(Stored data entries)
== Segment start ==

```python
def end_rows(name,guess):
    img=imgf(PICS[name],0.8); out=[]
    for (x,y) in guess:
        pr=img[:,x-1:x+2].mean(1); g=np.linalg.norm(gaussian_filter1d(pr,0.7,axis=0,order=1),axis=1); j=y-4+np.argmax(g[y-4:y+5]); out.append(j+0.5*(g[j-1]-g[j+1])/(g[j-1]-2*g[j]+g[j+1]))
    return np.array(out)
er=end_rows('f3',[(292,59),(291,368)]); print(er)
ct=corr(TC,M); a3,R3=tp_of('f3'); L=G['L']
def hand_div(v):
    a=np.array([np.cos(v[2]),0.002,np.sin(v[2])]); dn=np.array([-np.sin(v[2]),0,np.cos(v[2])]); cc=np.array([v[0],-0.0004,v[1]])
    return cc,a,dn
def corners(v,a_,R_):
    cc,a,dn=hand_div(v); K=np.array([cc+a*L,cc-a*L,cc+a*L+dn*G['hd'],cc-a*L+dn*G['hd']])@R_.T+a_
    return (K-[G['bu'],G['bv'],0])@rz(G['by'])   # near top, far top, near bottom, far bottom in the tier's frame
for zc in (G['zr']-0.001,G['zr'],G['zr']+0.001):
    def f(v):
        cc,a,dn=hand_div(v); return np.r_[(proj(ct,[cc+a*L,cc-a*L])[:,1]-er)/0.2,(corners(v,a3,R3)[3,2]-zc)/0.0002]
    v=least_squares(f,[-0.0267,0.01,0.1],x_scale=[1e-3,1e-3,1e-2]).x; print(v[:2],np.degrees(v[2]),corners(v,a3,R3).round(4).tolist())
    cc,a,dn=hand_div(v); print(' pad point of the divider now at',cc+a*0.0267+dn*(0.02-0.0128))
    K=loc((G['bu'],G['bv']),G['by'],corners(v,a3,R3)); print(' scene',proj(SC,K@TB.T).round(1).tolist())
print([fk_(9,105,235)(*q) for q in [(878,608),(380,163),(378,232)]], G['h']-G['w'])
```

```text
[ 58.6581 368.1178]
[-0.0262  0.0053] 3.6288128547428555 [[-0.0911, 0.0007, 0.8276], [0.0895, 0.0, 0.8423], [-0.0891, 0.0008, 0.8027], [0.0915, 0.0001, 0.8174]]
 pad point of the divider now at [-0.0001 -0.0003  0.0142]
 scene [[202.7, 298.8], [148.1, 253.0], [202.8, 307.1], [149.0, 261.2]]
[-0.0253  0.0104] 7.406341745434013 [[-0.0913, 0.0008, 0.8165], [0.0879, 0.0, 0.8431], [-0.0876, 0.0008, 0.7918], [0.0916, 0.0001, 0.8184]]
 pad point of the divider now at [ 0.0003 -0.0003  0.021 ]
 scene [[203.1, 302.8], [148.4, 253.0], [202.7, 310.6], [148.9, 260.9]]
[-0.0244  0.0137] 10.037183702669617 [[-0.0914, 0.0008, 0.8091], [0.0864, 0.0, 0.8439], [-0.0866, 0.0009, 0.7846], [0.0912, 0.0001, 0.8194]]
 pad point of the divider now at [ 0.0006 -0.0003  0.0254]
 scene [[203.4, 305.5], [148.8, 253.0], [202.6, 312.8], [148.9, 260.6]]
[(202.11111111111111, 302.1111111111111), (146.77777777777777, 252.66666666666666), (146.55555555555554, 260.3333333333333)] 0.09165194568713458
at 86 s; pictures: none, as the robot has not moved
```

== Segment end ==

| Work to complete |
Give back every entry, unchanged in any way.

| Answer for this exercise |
```python
def end_rows(name,guess):
    img=imgf(PICS[name],0.8); out=[]
    for (x,y) in guess:
        pr=img[:,x-1:x+2].mean(1); g=np.linalg.norm(gaussian_filter1d(pr,0.7,axis=0,order=1),axis=1); j=y-4+np.argmax(g[y-4:y+5]); out.append(j+0.5*(g[j-1]-g[j+1])/(g[j-1]-2*g[j]+g[j+1]))
    return np.array(out)
er=end_rows('f3',[(292,59),(291,368)]); print(er)
ct=corr(TC,M); a3,R3=tp_of('f3'); L=G['L']
def hand_div(v):
    a=np.array([np.cos(v[2]),0.002,np.sin(v[2])]); dn=np.array([-np.sin(v[2]),0,np.cos(v[2])]); cc=np.array([v[0],-0.0004,v[1]])
    return cc,a,dn
def corners(v,a_,R_):
    cc,a,dn=hand_div(v); K=np.array([cc+a*L,cc-a*L,cc+a*L+dn*G['hd'],cc-a*L+dn*G['hd']])@R_.T+a_
    return (K-[G['bu'],G['bv'],0])@rz(G['by'])   # near top, far top, near bottom, far bottom in the tier's frame
for zc in (G['zr']-0.001,G['zr'],G['zr']+0.001):
    def f(v):
        cc,a,dn=hand_div(v); return np.r_[(proj(ct,[cc+a*L,cc-a*L])[:,1]-er)/0.2,(corners(v,a3,R3)[3,2]-zc)/0.0002]
    v=least_squares(f,[-0.0267,0.01,0.1],x_scale=[1e-3,1e-3,1e-2]).x; print(v[:2],np.degrees(v[2]),corners(v,a3,R3).round(4).tolist())
    cc,a,dn=hand_div(v); print(' pad point of the divider now at',cc+a*0.0267+dn*(0.02-0.0128))
    K=loc((G['bu'],G['bv']),G['by'],corners(v,a3,R3)); print(' scene',proj(SC,K@TB.T).round(1).tolist())
print([fk_(9,105,235)(*q) for q in [(878,608),(380,163),(378,232)]], G['h']-G['w'])
```

```text
[ 58.6581 368.1178]
[-0.0262  0.0053] 3.6288128547428555 [[-0.0911, 0.0007, 0.8276], [0.0895, 0.0, 0.8423], [-0.0891, 0.0008, 0.8027], [0.0915, 0.0001, 0.8174]]
 pad point of the divider now at [-0.0001 -0.0003  0.0142]
 scene [[202.7, 298.8], [148.1, 253.0], [202.8, 307.1], [149.0, 261.2]]
[-0.0253  0.0104] 7.406341745434013 [[-0.0913, 0.0008, 0.8165], [0.0879, 0.0, 0.8431], [-0.0876, 0.0008, 0.7918], [0.0916, 0.0001, 0.8184]]
 pad point of the divider now at [ 0.0003 -0.0003  0.021 ]
 scene [[203.1, 302.8], [148.4, 253.0], [202.7, 310.6], [148.9, 260.9]]
[-0.0244  0.0137] 10.037183702669617 [[-0.0914, 0.0008, 0.8091], [0.0864, 0.0, 0.8439], [-0.0866, 0.0009, 0.7846], [0.0912, 0.0001, 0.8194]]
 pad point of the divider now at [ 0.0006 -0.0003  0.0254]
 scene [[203.4, 305.5], [148.8, 253.0], [202.6, 312.8], [148.9, 260.6]]
[(202.11111111111111, 302.1111111111111), (146.77777777777777, 252.66666666666666), (146.55555555555554, 260.3333333333333)] 0.09165194568713458
at 86 s; pictures: none, as the robot has not moved
```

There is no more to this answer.